May 25, 2012
Pissing in a Blue Serge Suit

Here’s David Barash, writing in the Chronicle of Higher Education:

There’s a noteworthy trend among retired military and civilian officials who, in their professional capacity, held senior roles with regard to our nuclear weaponry: When they retire, they often see the error of their ways, denounce what they have done and apologize for how they “succeeded” in their careers…

For example, former Defense Secretary Robert McNamara’s baleful influence went far beyond escalating the Vietnam War. More than anyone else, he was personally responsible for the immense escalation in the number of deployed U.S. warheads during the 1960s.
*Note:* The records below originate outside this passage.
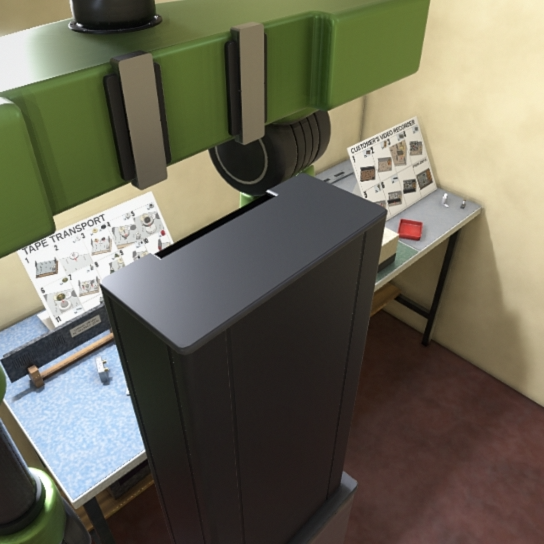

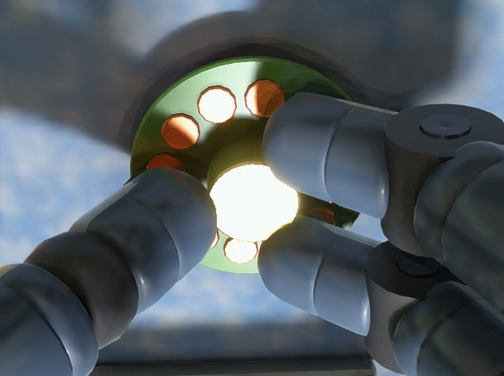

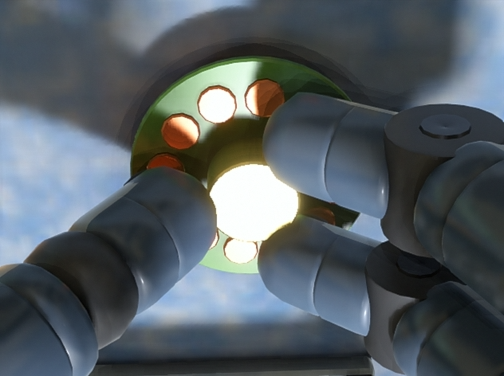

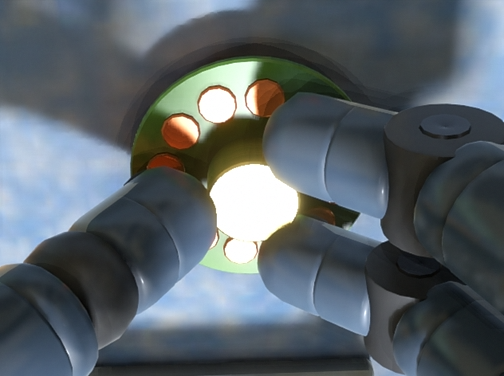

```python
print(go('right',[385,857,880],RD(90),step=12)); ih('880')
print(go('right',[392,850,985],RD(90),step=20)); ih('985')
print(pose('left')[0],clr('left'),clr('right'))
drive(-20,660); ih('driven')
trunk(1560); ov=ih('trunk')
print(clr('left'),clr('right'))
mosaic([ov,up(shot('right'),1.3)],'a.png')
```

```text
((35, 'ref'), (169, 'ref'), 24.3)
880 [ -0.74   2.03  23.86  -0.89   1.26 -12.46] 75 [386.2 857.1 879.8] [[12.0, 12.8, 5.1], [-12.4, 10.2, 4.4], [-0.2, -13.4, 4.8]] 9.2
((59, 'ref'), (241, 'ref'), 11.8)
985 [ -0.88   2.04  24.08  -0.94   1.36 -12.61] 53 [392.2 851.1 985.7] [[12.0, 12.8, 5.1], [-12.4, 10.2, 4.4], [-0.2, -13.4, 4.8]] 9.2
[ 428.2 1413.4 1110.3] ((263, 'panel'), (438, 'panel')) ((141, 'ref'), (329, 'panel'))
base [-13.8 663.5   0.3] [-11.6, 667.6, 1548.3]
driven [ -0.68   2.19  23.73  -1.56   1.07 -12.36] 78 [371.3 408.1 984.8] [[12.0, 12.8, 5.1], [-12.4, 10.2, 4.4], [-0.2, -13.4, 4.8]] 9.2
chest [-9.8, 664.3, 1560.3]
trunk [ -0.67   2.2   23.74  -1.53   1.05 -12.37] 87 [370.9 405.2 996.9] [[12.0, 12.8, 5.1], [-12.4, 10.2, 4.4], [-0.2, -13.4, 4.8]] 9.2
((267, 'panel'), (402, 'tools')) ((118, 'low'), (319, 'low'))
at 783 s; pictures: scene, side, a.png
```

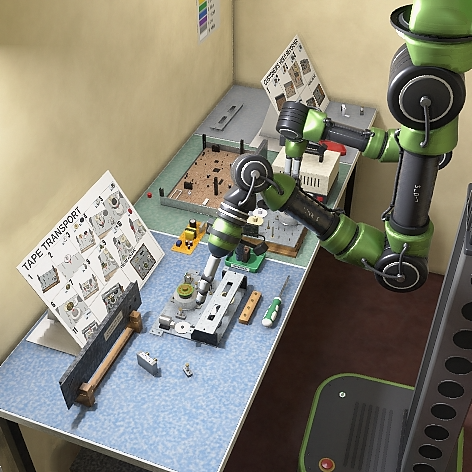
After retiring from his Defense post and a stint heading up the World Bank, McNamara announced that much of what he had done during the Johnson Administration was quite literally a mistake.

In Errol Morris’s superb documentary, The Fog of War, in addition to admitting his colossal and murderous Vietnam blunders, McNamara commented as follows: “The major lesson of the Cuban Missile Crisis is this: the indefinite combination of human fallibility and nuclear weapons will destroy nations. Is it right and proper that today there are 7,500 offensive strategic nuclear warheads, of which 2,500 are on a 15-minute alert to be launched at the decision of one human being?” Clearly, his answer was No.

What a shame that he didn’t act on this realization when he had the authority to do so!

A politician’s first duty, Franklin Delano Roosevelt said, is to get elected. This requires telling a frightened, ignorant and superstitious electorate what it wants to hear. A Reagan or a George W. Bush can do this with an untroubled heart, since what we want to hear is what he wants to say.

A rising bureaucrat may or may not be in agreement with those in a position to advance his career. If the latter, he must put his convictions in a blind trust for future use, once he reaches the top of his personal ladder. Then, he tells himself, he will be free at last do the right thing.

But that day never comes; once a courtier, always a courtier. Look at Robert M. Gates and Colin Powell, good soldiers to the last.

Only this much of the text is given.